The track was a muddy quarter-mile oval with a low bank at the turns. The floodlit infield swarmed with drivers and pit crew, dressed in cowboy shirts and cowboy hats and cowboy boots or running shoes, and billed hats and striped bib overalls and heavy-soled boots, or some combination of those. The exceptions are a half-dozen drivers like Marvin, who wear white drivers' jumpsuits with red piping.
The pre-race ceremonies are quick: a crew meeting, the raising of the colors by a veterans' group color guard — the flag has 48 stars, but it's a perfectly good flag — and the cars begin rolling onto the track.
Nothing is new. Nothing is clean. The auto bodies look like hammered brass ashtrays. Fifty-eight cars start the race. Three finish. The 55 cars that die do so in a variety of colorful ways — some blow engines, some catch fire, some shred tires, some lose drive shafts, some are wrecked, some disappear over the low bank and never return. One is abandoned in midtrack and the remaining cars drive around it for 150 laps or so.
The General Ole lasts about 20 minutes.
"He's running on a flat," David shouts. "The left front is gone." Sago is tense, standing on a stack of tires, turning, turning, as the Volvo goes around.
Under track rules, repairs can only be done only if the race is stopped to clear the track. There is no guarantee it will happen — you could only wait and hope. The Bensons turn and turn and finally the tire comes apart and tangles the axle so badly the rim begins to drag. It's the end. Marv sadly bounces the General Ole onto the infield, and a moment later, as he walks away, another car smashes into it, crushing the right front fender and ripping open the radiator.
Later, with the track quiet, the pit crew pushed the mortally wounded Volvo back on the transporter and passed around the Bud Lites.
"You know what," said Marvelous Marv. "We've got to do this again."
"Hey, it was a good time, wasn't it?" asked David.
And Sago is laughing.

During the race, while Marv was running on the rim, Heather and Anton sat in the grandstand with friends. As her younger and more demonstrative brother did everything but handstands, Heather sat tensely quiet, watching intently.
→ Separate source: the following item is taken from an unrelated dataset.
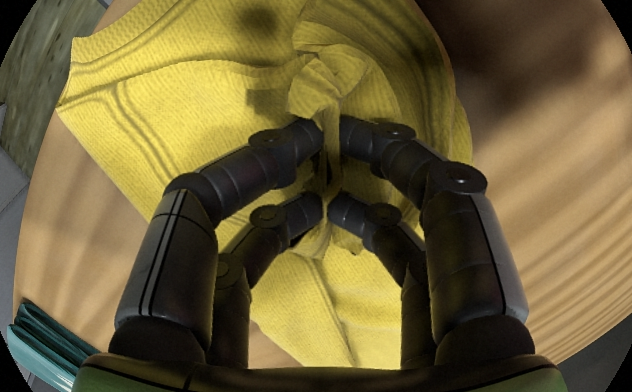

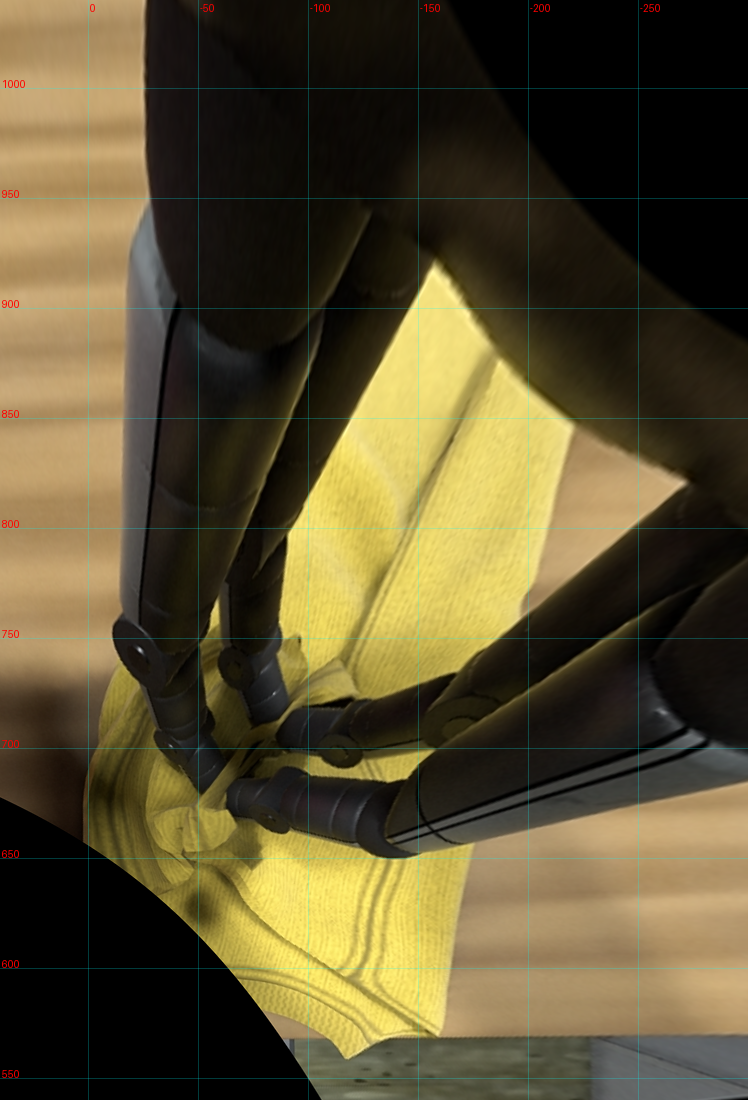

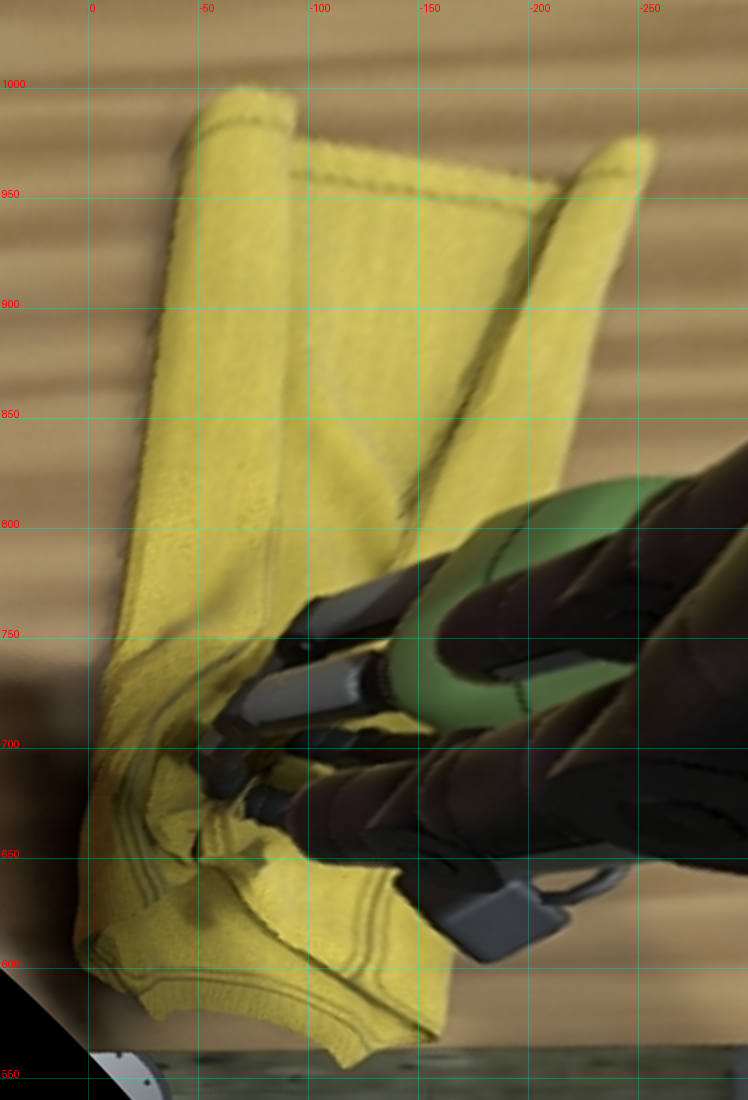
Of all the Bensons, she is the quietest. From the infield, her shy smile flashed out across the track once or twice, alive under her blue Volvo cap. When the crisis came, she stood to watch. That was all.
What about Heather? She would like to live on a farm, she said, like her mother and grandmother. But there are other things, too. She doesn't know.
Earlier on race day, she would briefly put on an inexpensive pair of pearl earrings she had gotten as a gift.
"Oh, Heather, you look so grown up," said Sago, pushing out her bottom lip. And Heather did look grown up, just for an instant.
At the birthday table, the family had linked hands for the grace song:
"The silver rain, the shining sun, the fields where scarlet poppies run," the three women sang, a complex of alto voices from three generations, "and all the ripples of the wheat are in the bread that we do eat....
"So, when we sit to every meal, with thankful hearts we always feel, that we're eating rain and sun, and fields where scarlet poppies run."
Heather has a west-facing window in her bedroom, with a view over the checkerboard prairie toward the horizon with its glorious prairie sunsets. It's a good place, she said, to sit and look out at things.